Gerwani yang telah tiada
menjadikan kaum agamis sebagai penyuara mutlak anti pelacuran dengan tujuan yang
cukup jelas, menutup lokalisasi. Seakan bisa diselesaikan dengan solusi
tersebut. Kita harus membuka wawasan kita
terhadap hal ini. Dengan stigma negatif yang dimiliki lokalisasi telah
menciptakan filter sendiri bagi konsumennya. Sehingga pria yang menjaga nama
baiknya akan berpikir dahulu sebelum memasukinya. Selain itu dengan adanya
lokalisasi, memudahkan pengontrolan bagi kesehatan mereka yang otomatis memaksa
konsumennya untuk patuh pada prosedur seks aman guna menghindari penyakit
kelamin.
Masalah lain yang perlu
dipertimbangkan adalah pekerjaan mereka yang belum tentuh beralih setelah
penutupan itu. Teringat pemahaman –yang sering
diutarakan teman diskusi- mengatakan pelacur sebagai air comberan, maka
Saluran air anggap saja lokalisasinya.
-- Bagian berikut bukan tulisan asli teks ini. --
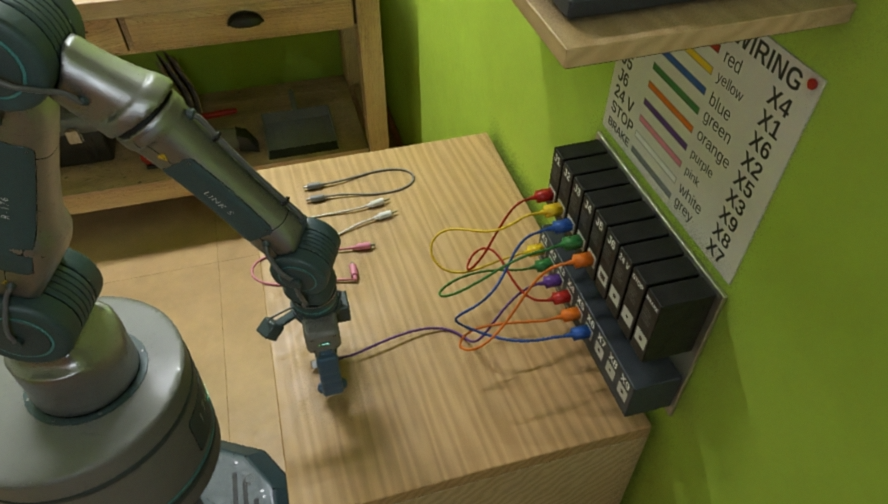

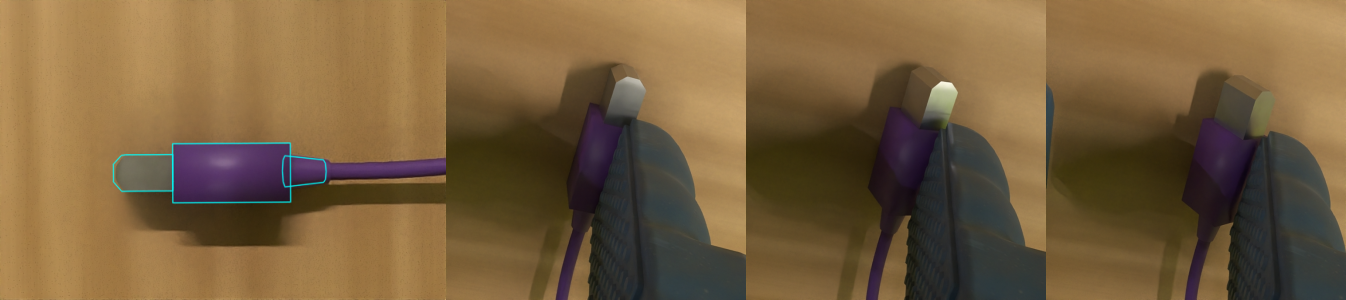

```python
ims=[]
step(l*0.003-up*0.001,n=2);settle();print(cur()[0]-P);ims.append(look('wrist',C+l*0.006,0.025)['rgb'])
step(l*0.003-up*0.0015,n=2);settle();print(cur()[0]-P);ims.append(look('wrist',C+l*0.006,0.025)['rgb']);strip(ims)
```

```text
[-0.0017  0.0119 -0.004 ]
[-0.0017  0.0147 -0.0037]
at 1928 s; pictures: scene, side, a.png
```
Menjadi sangat aneh jika tidak menyukai
comberan lantas menghancurkan saluran airnya, hasilnya air comberan memasuki dan
mengotori rumah. Akhirnya konsumen pun bertebaran karena tidak ada lagi
penyaringan. Mereka akan menyebar di sudut-sudut kota untuk mencari tempat
mangkal yang baru. Sehingga mempersulit memantau kesehatan mereka disebabkan
penyebaran PSK sulit dideteksi.
Para konsumen menjadi sangat
potensial membawa penyakit ke dalam rumah. Ibu rumah tangga belakangan
diketahui telah mengidap HIV bisa ditularkan pada balitanya. Alhasil HIV bukan
cuma mengincar pelaku seks menyimpang, tetapi dengan mudah masuk ke dalam rumah
dan menyerang penghuninya.
Konon prostitusi sudah setua
pradaban manusia, sehingga memunculkan teori yang mengatakan “pelacuran tidak
mungki hilang selama masih ada yang membutuhkannya. Maka yang harus diberantas
adalah nafsu konsumennya. Peran agamawan sangat krusial dalam hal ini. Buat apa media mengorbitkan ustad
yang membuat honornya setara dengan publik
figur jika tidak mengubah akhlak yang menyaksikannya? atau masyarakat yang hanya
menganggapnya sebagai dongeng tidur yang dilontarkan motivator SUPER yang
meskipun memberikan motivasi tiap minggunya tapi penontonnya tidak pernah
berkurang, seakan ditakdirkan gagal agar menonton terus-menerus.
Pastinya menutup lokalisasi
menjadi sebuah pengakuan bahwa manusia tidak bisa diubah, sehingga spenggodalah
yang mesti dihancurkan agar umat semoga bisa khilaf.